According to the principles of the present invention, the various objects and features identified hereinabove are realized through the provision of an elevator mechanism for drilling rigs that is adapted for receiving various types of elevator inserts that quickly and efficiently adapt an elevator assembly for hoisting and lowering a particular type or size of pipe. As shown in FIGS. 1-3, the elevator frame sections 12 and 14 are each provided with essentially semi-circular or arcuate insert receptacles shown generally at 60 and 62. These receptacles are adapted to receive generally arcuate insert segments 64 and 66 which are each appropriately internally dressed for establishing precise interfitting relation with the geometric configuration of the type and size of pipe to be hoisted and lowered.
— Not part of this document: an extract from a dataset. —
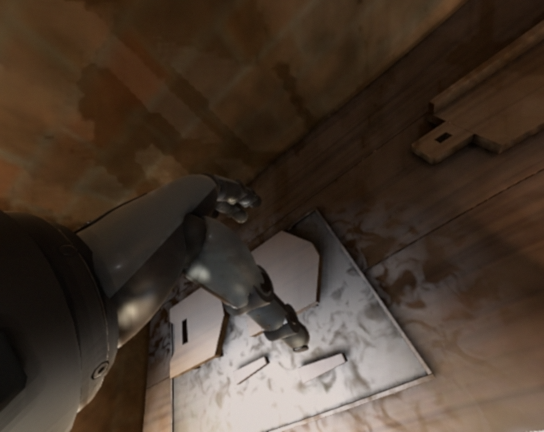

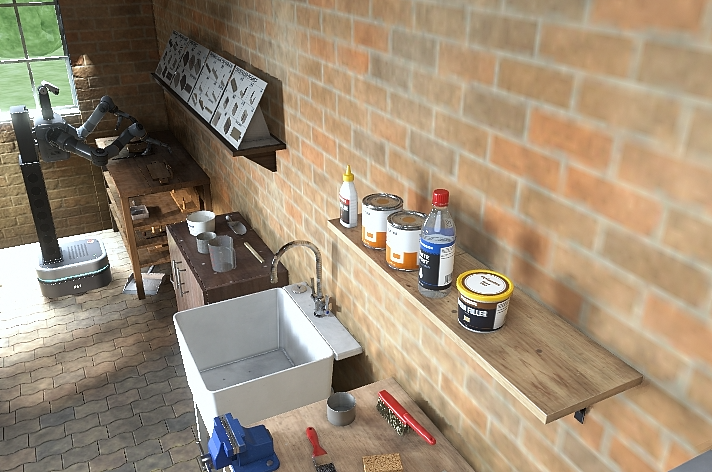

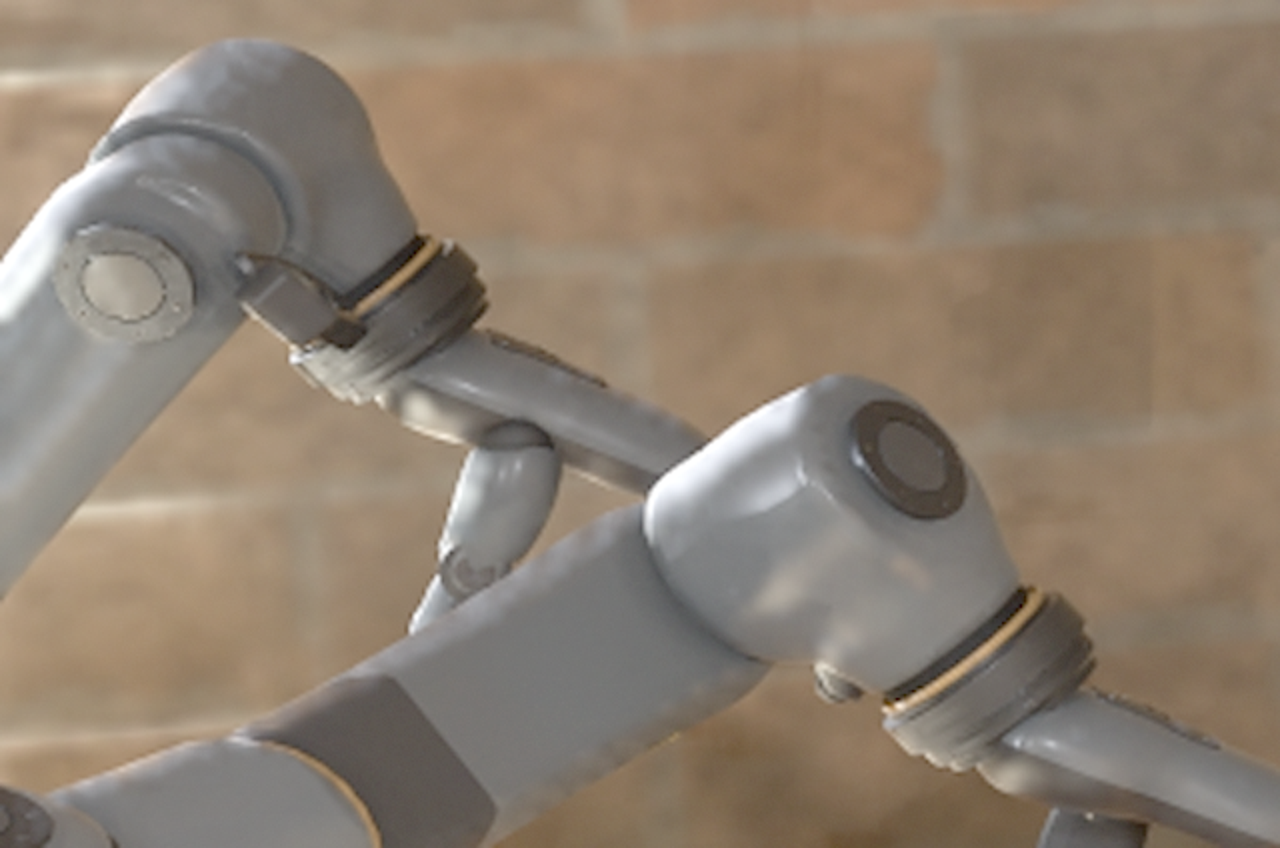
Typically, the force that is applied to the inserts by pipe is a downwardly directed force which is resisted by the internal shoulder 120 of the insert receptacle which provides support for the external tapered shoulder 154 of the inserts. In the event an upwardly directed force is applied to the insert segments, the lower peripheral flange or shoulder 142 and 144 of the insert segments will secure the insert segments against upward movement. Obviously, in the case of drilling rig hoist apparatus, the downwardly directed force that must be accommodated by the elevator system will significantly exceed any upwardly directed force that it will experience.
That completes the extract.